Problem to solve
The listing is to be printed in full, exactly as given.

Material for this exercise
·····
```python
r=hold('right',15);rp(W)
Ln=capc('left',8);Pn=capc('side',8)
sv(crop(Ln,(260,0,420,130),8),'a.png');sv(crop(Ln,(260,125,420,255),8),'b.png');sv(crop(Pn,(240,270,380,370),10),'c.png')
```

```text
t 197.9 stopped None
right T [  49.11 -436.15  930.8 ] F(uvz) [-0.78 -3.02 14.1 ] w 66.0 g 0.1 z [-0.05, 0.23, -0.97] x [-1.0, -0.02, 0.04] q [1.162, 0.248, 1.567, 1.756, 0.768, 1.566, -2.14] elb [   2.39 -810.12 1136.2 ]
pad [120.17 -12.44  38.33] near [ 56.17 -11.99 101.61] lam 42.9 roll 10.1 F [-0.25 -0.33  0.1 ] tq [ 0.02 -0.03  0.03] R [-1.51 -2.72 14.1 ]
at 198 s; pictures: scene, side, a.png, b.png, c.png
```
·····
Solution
```python
r=hold('right',15);rp(W)
Ln=capc('left',8);Pn=capc('side',8)
sv(crop(Ln,(260,0,420,130),8),'a.png');sv(crop(Ln,(260,125,420,255),8),'b.png');sv(crop(Pn,(240,270,380,370),10),'c.png')
```

```text
t 197.9 stopped None
right T [  49.11 -436.15  930.8 ] F(uvz) [-0.78 -3.02 14.1 ] w 66.0 g 0.1 z [-0.05, 0.23, -0.97] x [-1.0, -0.02, 0.04] q [1.162, 0.248, 1.567, 1.756, 0.768, 1.566, -2.14] elb [   2.39 -810.12 1136.2 ]
pad [120.17 -12.44  38.33] near [ 56.17 -11.99 101.61] lam 42.9 roll 10.1 F [-0.25 -0.33  0.1 ] tq [ 0.02 -0.03  0.03] R [-1.51 -2.72 14.1 ]
at 198 s; pictures: scene, side, a.png, b.png, c.png
```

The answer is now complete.